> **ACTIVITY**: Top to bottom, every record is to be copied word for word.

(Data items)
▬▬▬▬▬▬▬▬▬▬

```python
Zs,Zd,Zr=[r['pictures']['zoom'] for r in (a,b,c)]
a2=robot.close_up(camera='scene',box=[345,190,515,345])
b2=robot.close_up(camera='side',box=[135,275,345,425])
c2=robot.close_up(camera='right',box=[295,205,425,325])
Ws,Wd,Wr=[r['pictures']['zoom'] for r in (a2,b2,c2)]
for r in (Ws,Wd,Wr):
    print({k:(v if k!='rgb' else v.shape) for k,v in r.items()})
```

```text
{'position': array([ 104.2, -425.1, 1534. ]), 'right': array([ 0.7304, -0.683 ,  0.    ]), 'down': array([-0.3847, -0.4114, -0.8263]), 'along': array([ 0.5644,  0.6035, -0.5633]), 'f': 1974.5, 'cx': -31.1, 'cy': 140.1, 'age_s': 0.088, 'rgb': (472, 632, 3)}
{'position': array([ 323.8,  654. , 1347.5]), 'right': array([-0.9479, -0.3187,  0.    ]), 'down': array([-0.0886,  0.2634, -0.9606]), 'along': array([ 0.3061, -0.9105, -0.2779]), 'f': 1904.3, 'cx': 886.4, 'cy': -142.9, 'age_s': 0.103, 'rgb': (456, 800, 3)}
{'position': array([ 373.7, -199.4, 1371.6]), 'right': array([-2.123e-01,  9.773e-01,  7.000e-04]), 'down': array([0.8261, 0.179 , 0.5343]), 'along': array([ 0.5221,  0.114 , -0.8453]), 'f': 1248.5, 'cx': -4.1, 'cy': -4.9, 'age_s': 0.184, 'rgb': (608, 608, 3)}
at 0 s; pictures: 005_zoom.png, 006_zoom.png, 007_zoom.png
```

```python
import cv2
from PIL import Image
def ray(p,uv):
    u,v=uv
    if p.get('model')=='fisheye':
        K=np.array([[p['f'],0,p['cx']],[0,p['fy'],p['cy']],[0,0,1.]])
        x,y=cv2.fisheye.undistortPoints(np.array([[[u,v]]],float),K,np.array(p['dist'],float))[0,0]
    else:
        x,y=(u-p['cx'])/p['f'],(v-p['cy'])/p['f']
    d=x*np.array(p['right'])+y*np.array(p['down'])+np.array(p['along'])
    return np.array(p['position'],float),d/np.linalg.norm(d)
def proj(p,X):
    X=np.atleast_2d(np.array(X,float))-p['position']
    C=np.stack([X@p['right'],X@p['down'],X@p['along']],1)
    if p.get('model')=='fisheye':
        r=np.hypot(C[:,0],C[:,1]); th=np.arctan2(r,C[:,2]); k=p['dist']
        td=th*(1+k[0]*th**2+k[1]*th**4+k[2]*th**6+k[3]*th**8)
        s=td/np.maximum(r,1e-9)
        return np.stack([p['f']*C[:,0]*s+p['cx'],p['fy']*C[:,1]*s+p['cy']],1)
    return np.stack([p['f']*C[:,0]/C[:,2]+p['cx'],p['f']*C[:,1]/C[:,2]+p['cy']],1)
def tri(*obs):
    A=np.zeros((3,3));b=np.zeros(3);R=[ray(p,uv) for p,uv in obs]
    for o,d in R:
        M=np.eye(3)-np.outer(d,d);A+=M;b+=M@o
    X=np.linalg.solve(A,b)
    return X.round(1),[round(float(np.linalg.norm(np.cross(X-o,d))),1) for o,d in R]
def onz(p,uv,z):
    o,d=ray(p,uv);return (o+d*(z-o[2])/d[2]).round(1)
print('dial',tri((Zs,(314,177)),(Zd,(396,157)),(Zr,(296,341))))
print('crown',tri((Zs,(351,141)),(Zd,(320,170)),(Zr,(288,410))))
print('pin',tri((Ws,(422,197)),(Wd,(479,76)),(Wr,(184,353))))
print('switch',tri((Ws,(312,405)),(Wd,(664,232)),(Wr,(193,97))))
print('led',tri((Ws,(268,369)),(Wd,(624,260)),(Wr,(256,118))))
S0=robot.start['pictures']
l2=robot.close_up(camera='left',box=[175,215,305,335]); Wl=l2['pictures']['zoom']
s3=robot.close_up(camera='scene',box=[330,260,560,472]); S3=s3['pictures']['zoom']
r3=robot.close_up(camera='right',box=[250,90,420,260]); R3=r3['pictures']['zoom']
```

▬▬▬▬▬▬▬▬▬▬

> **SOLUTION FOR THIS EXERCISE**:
```python
Zs,Zd,Zr=[r['pictures']['zoom'] for r in (a,b,c)]
a2=robot.close_up(camera='scene',box=[345,190,515,345])
b2=robot.close_up(camera='side',box=[135,275,345,425])
c2=robot.close_up(camera='right',box=[295,205,425,325])
Ws,Wd,Wr=[r['pictures']['zoom'] for r in (a2,b2,c2)]
for r in (Ws,Wd,Wr):
    print({k:(v if k!='rgb' else v.shape) for k,v in r.items()})
```

```text
{'position': array([ 104.2, -425.1, 1534. ]), 'right': array([ 0.7304, -0.683 ,  0.    ]), 'down': array([-0.3847, -0.4114, -0.8263]), 'along': array([ 0.5644,  0.6035, -0.5633]), 'f': 1974.5, 'cx': -31.1, 'cy': 140.1, 'age_s': 0.088, 'rgb': (472, 632, 3)}
{'position': array([ 323.8,  654. , 1347.5]), 'right': array([-0.9479, -0.3187,  0.    ]), 'down': array([-0.0886,  0.2634, -0.9606]), 'along': array([ 0.3061, -0.9105, -0.2779]), 'f': 1904.3, 'cx': 886.4, 'cy': -142.9, 'age_s': 0.103, 'rgb': (456, 800, 3)}
{'position': array([ 373.7, -199.4, 1371.6]), 'right': array([-2.123e-01,  9.773e-01,  7.000e-04]), 'down': array([0.8261, 0.179 , 0.5343]), 'along': array([ 0.5221,  0.114 , -0.8453]), 'f': 1248.5, 'cx': -4.1, 'cy': -4.9, 'age_s': 0.184, 'rgb': (608, 608, 3)}
at 0 s; pictures: 005_zoom.png, 006_zoom.png, 007_zoom.png
```

```python
import cv2
from PIL import Image
def ray(p,uv):
    u,v=uv
    if p.get('model')=='fisheye':
        K=np.array([[p['f'],0,p['cx']],[0,p['fy'],p['cy']],[0,0,1.]])
        x,y=cv2.fisheye.undistortPoints(np.array([[[u,v]]],float),K,np.array(p['dist'],float))[0,0]
    else:
        x,y=(u-p['cx'])/p['f'],(v-p['cy'])/p['f']
    d=x*np.array(p['right'])+y*np.array(p['down'])+np.array(p['along'])
    return np.array(p['position'],float),d/np.linalg.norm(d)
def proj(p,X):
    X=np.atleast_2d(np.array(X,float))-p['position']
    C=np.stack([X@p['right'],X@p['down'],X@p['along']],1)
    if p.get('model')=='fisheye':
        r=np.hypot(C[:,0],C[:,1]); th=np.arctan2(r,C[:,2]); k=p['dist']
        td=th*(1+k[0]*th**2+k[1]*th**4+k[2]*th**6+k[3]*th**8)
        s=td/np.maximum(r,1e-9)
        return np.stack([p['f']*C[:,0]*s+p['cx'],p['fy']*C[:,1]*s+p['cy']],1)
    return np.stack([p['f']*C[:,0]/C[:,2]+p['cx'],p['f']*C[:,1]/C[:,2]+p['cy']],1)
def tri(*obs):
    A=np.zeros((3,3));b=np.zeros(3);R=[ray(p,uv) for p,uv in obs]
    for o,d in R:
        M=np.eye(3)-np.outer(d,d);A+=M;b+=M@o
    X=np.linalg.solve(A,b)
    return X.round(1),[round(float(np.linalg.norm(np.cross(X-o,d))),1) for o,d in R]
def onz(p,uv,z):
    o,d=ray(p,uv);return (o+d*(z-o[2])/d[2]).round(1)
print('dial',tri((Zs,(314,177)),(Zd,(396,157)),(Zr,(296,341))))
print('crown',tri((Zs,(351,141)),(Zd,(320,170)),(Zr,(288,410))))
print('pin',tri((Ws,(422,197)),(Wd,(479,76)),(Wr,(184,353))))
print('switch',tri((Ws,(312,405)),(Wd,(664,232)),(Wr,(193,97))))
print('led',tri((Ws,(268,369)),(Wd,(624,260)),(Wr,(256,118))))
S0=robot.start['pictures']
l2=robot.close_up(camera='left',box=[175,215,305,335]); Wl=l2['pictures']['zoom']
s3=robot.close_up(camera='scene',box=[330,260,560,472]); S3=s3['pictures']['zoom']
r3=robot.close_up(camera='right',box=[250,90,420,260]); R3=r3['pictures']['zoom']
```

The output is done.